Discussion in 'Fibromyalgia Main Forum' started by sues1, Jan 24, 2006.

  1. sues1

    sues1 New Member

    I know people who have met online. Many ends up together and/or married. Still surprises me and folks from all classes and walks of life.

    The stories are cute to hear. I used to think that was a scary way to meet someone. I still think you have to be very careful. But all is so interesting and fun.

    I am not looking, my DH and I have been married for 33 years now! I say that I went to work for him and now he works for me. LOL.

    I think this would be a fun posting.........

  2. russiankids3

    russiankids3 New Member

    we did meet through the personal ads in our local paper.
    I was 26 and tired of going out trying to meet "the One". I had 2 serious long term relationships, but for one reason or another each did not work out. And bars were NOT for me at all.

    My sister had met her husband through the personal ads and told me to give it a try. I hesitated because I thought it could be dangerous and was worried what type of guys respond (although my sister's hubbie is great!)

    Anyway, put ad in and rec'd 102 replies!!! Wow-how to sort them out? My mom and sisters each picked their favorite and my now husband was picked by 4 of the 5. Well, he was the first I met out of 102 and the LAST! Married almost 16 years.
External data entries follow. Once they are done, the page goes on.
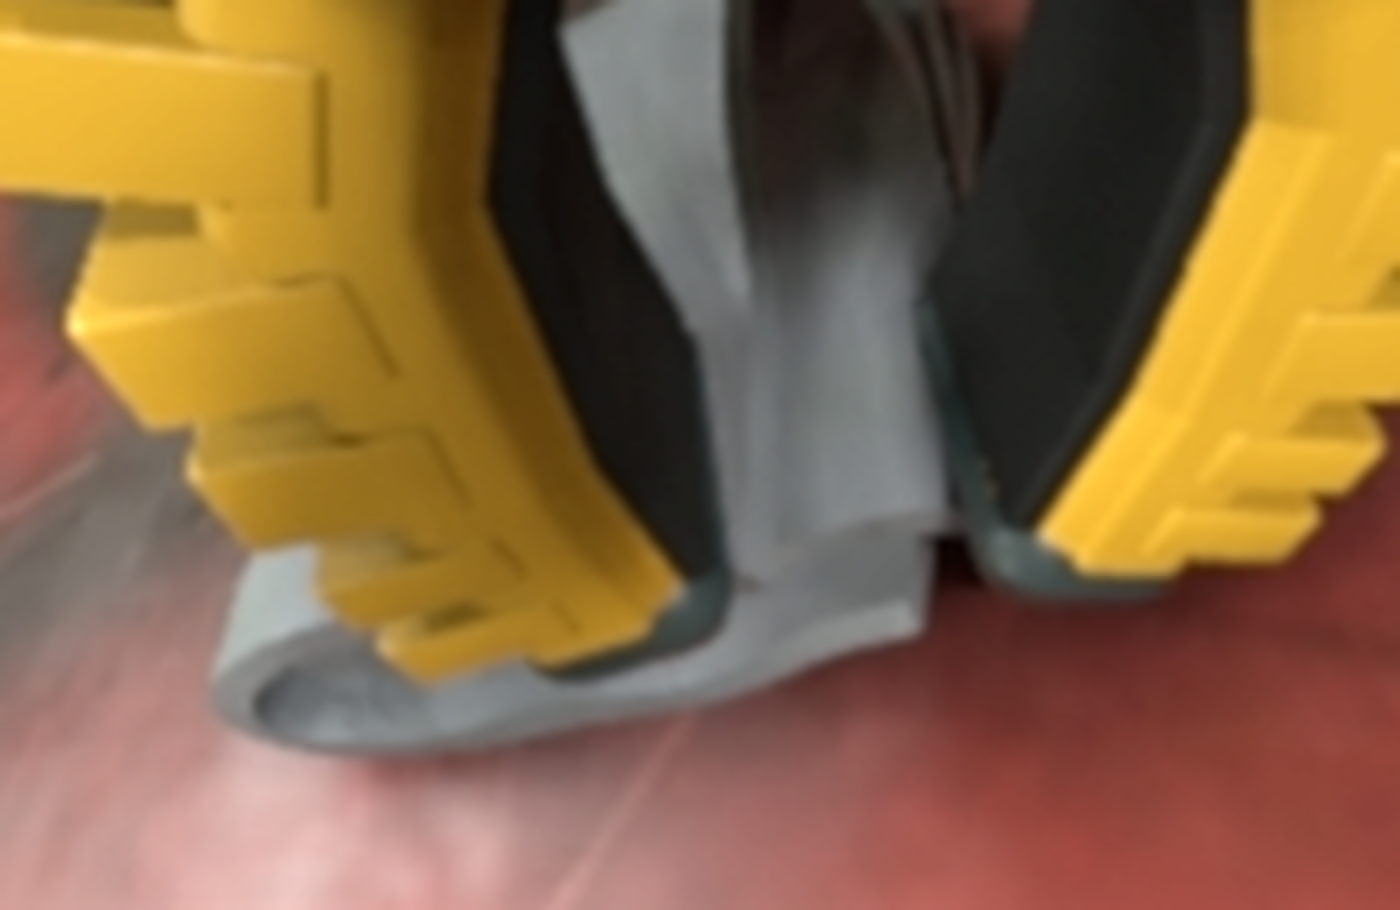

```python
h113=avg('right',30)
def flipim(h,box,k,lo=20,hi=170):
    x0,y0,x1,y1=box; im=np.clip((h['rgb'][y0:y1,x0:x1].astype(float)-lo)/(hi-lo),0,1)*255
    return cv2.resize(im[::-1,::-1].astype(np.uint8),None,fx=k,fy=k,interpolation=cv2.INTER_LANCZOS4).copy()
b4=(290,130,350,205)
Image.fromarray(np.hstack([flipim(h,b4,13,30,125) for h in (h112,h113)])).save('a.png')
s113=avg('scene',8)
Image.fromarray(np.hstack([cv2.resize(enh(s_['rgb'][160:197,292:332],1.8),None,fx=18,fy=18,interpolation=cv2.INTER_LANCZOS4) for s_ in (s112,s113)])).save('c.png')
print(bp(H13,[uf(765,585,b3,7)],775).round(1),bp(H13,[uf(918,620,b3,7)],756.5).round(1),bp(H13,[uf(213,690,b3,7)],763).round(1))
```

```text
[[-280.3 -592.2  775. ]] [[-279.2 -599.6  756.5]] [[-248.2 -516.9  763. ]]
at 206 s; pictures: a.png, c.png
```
Great guy!

    Fun posting, Sues1!!
    Hugs,
    Sue
  3. Jeanne-in-Canada

    Jeanne-in-Canada New Member

    We've been together for over 2 yrs. It wasn't any instant thing for me, no love at first sight or anything. I did several dating services on and off for yrs. Had a few relationships that lasted up to a yr, met some longterm friends, had a blast. Tons of interested guys, but rarely an attraction from my end.

    "knew" Ron for over a mth from online chat, email and then evolved to phone. Wasn't very attracted, but he was PERSISTANT, he knew what he wanted and was relentless in a sweet way. Not pushy, controlling, or scary at all, just very determined and transparent, no commitment issues or waffling, had to admit it was refreshing and drew me in eventually even though the attraction wasn't really there.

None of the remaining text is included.